Lambdas in Spark Operations

Lambdas expressions allow us to apply a simple operation to an object without needing to define it as a function. This improves readability by condensing what could be a few lines of code into a single line. Utilizing lambdas in Spark operations allows us to apply any arbitrary function to all RDD elements specified by the transformation or action.

# start a new SparkSession
from pyspark.sql import SparkSession
spark = SparkSession.builder.getOrCreate()
# create an RDD
rdd = spark.sparkContext.parallelize([1,2,3,4,5])
# transform rdd
transformed_rdd = rdd.map(lambda x: x*2) # multiply each RDD element by 2
# view the transformed RDD
transformed_rdd.collect()
# output:
# [2,4,6,8,10]

Viewing RDDs

Two common functions used to view RDDs are:

  1. .collect(), which pulls the entire RDD into memory. This method will probably max out our memory if the RDD is big.
  2. .take(n), which will only pull in the first n elements of the RDD into memory.
# start a new SparkSession
from pyspark.sql import SparkSession
spark = SparkSession.builder.getOrCreate()
# create an RDD
rdd = spark.sparkContext.parallelize([1,2,3,4,5])
# we can run collect() on a small RDD
rdd.collect()
# output: [1, 2, 3, 4, 5]
rdd.take(2)
# output: [1, 2]

Reducing RDDs

When executing .reduce() on an RDD, the reducing function must be both commutative and associative due to the fact that RDDs are partitioned and sent to different nodes. Enforcing these two properties will guarantee that parallelized tasks can be executed and completed in any order without affecting the output.
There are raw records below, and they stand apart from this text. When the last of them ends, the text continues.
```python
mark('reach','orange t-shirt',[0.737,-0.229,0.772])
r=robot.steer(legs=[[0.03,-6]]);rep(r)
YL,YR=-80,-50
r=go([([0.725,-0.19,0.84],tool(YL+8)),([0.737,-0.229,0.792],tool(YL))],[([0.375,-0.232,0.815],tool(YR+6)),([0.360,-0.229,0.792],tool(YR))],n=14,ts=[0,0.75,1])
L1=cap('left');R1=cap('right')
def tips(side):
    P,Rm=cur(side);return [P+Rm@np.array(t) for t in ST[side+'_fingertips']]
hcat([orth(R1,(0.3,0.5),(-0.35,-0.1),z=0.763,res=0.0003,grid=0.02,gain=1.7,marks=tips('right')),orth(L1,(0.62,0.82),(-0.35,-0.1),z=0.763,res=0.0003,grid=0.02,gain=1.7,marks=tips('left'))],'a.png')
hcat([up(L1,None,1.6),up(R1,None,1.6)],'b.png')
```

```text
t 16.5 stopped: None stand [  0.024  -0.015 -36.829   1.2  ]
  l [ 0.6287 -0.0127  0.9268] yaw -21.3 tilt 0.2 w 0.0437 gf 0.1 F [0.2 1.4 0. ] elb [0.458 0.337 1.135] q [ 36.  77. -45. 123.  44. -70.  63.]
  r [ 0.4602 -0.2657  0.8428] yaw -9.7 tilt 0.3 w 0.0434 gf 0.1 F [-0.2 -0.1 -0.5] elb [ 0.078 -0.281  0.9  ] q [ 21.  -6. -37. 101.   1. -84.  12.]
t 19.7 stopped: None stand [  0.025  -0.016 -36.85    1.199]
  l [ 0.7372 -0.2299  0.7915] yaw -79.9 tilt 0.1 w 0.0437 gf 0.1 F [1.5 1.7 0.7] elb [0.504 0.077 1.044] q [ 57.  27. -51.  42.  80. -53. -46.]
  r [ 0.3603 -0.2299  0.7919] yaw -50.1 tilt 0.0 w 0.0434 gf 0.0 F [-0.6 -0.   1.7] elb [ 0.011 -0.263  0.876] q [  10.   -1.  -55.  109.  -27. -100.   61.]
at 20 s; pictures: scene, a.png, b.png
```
Examples of operations with these properties include addition and multiplication.

# start a new SparkSession
from pyspark.sql import SparkSession
spark = SparkSession.builder.getOrCreate()
# create an RDD
rdd = spark.sparkContext.parallelize([1,2,3,4,5])
# add all elements together
print(rdd.reduce(lambda x,y: x+y))
# output: 15
# multiply all elements together
print(rdd.reduce(lambda x,y: x*y))
# output: 120

Starting a SparkSession

A SparkSession is the entry point to Spark SQL. The session is a wrapper around a SparkContext and contains all the metadata required to start working with distributed data.

# start a SparkSession
spark = SparkSession.builder.getOrCreate()

RDDs to DataFrames

PySpark DataFrames can be created from RDDs using rdd.toDF(). They can also be converted back to RDDs with DataFrame.rdd.

# Create an RDD from a list
hrly_views_rdd = spark.sparkContext.parallelize([
["Betty_White" , 288886],
["Main_Page", 139564],
["New_Year's_Day", 7892],
["ABBA", 8154]
])
# Convert RDD to DataFrame
hrly_views_df = hrly_views_rdd\
.toDF(["article_title", "view_count"])
# Convert DataFrame back to RDD
hrly_views_rdd = hrly_views_df.rdd

Reading and Writing using PySpark

PySpark allows users to work with external data by reading from or writing to those files. Developers can use spark.read.<file-format>(filename) and spark.write.<fileformat>(filename) to read and write data between external files and Spark DataFrames.

# read from an external parquet file
df = spark.read.parquet('parquet_file.parquet')
# write to an external parquet file
spark.write.parquet('parquet_file.parquet', mode="overwrite")

Inspecting DataFrame Schemas

All DataFrames have a schema that defines their structure, columns, datatypes, and value restrictions. We can use DataFrame.printSchema() to show a DataFrame’s schema.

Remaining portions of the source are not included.